2025 é considerado ano chave para avanços do setor

2025 é considerado ano chave para avanços do setor

O mercado privado de água e tratamento de esgoto desde 2020 – aprovação do marco do saneamento - viu a presença de operadores sem controle estatal saltar de 5% para 30% dos municípios, um crescimento de 466%

Segundo levantamento da Associação e Sindicato Nacional das Concessionárias Privadas de Serviços Públicos de Água e Esgoto (ABCON), o mercado privado de água e tratamento de esgoto desde 2020 – aprovação do marco do saneamento - viu a presença de operadores sem controle estatal saltar de 5% para 30% dos municípios, um crescimento de 466%. Com as concessões municipais e regionais feitas em 2024, 1.648 cidades brasileiras passaram a ser atendidas por grupos privados, ante 291 em 2019. Para 2025, a expectativa é ainda maior devido a realização prevista de leilões em estados como Pernambuco, Pará e Rondônia. “Há 34 projetos sendo modelados no BNDES, mas a expectativa é de que 24 saiam ainda em 2025, com uma atração de investimento de R$ 74,6 bilhões”, afirma Christianne Dias, diretora-executiva da ABCON.

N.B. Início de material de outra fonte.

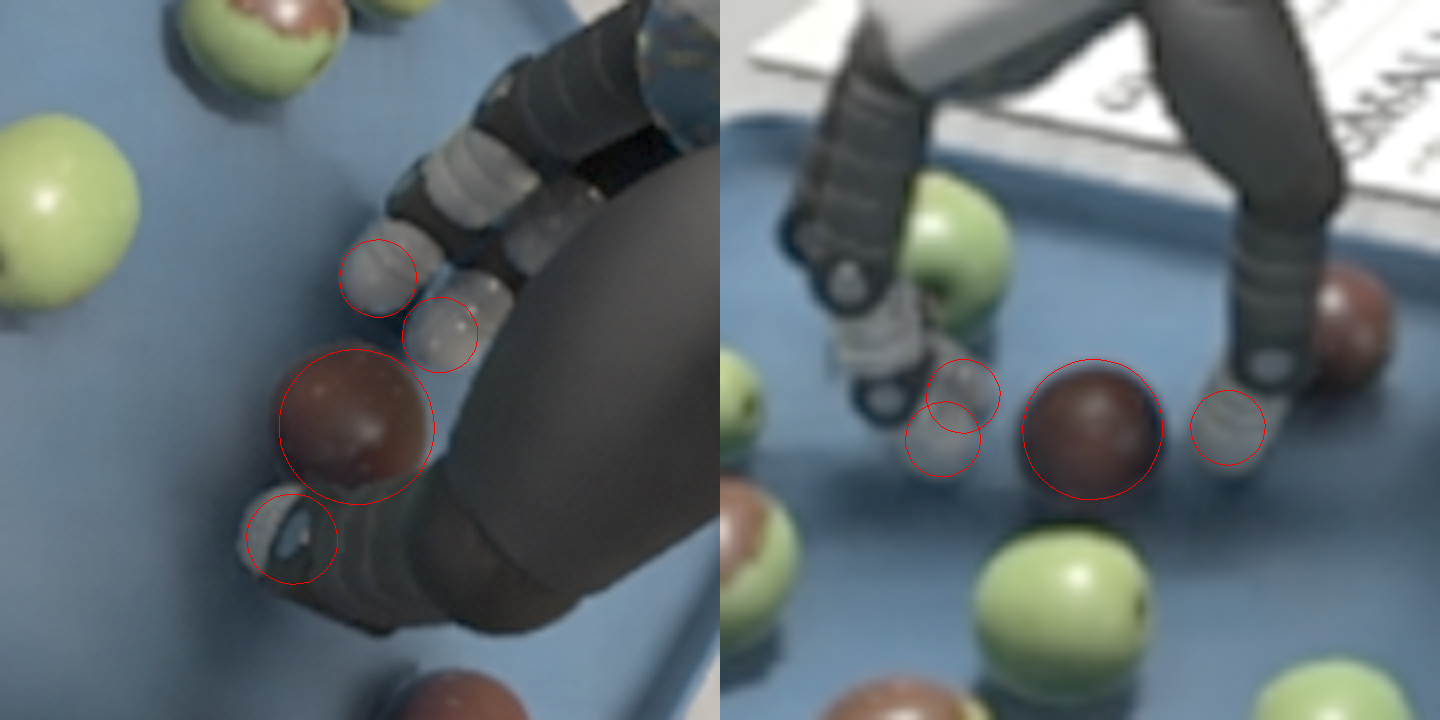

Sancionado pelo ex-presidente Jair Bolsonaro (PL), o Marco Legal do Saneamento Básico estabeleceu metas para a universalização dos serviços de água e esgoto e buscou atrair investimento privado para o setor.

Christianne Dias afirma que o crescimento rápido do setor privado no saneamentofez a entidade recalcular suas próprias metas. “No passado, tínhamos uma perspectiva de subir para 40% a participação no setor de saneamento”, diz. “Estamos remanejando essa expectativa. Achamos que vamos alcançar 50% do mercado no final desse ano”. Radamés Casseb, CEO da Aegea, resume 2024 como “um ano de muito trabalho”. A companhia adquiriu dois grandes ativos - a Corsan, no Rio Grande do Sul, onde atende seis milhões de pessoas, e o Rio de Janeiro, com 10 milhões— o grupo continuou participando de novas concessões.

A Aegea disputou todos os grandes leilões de 2024: Sergipe, Piauí e de PPPs da Sanepar (Companhia de Saneamento do Paraná). A empresa venceu os dois últimos e era apontada como grande competidora na privatização da Sabesp, mas acabou não fazendo proposta. “Se estamos na Corsan, Porto Alegre é um alvo estratégico para a companhia”, diz o CEO.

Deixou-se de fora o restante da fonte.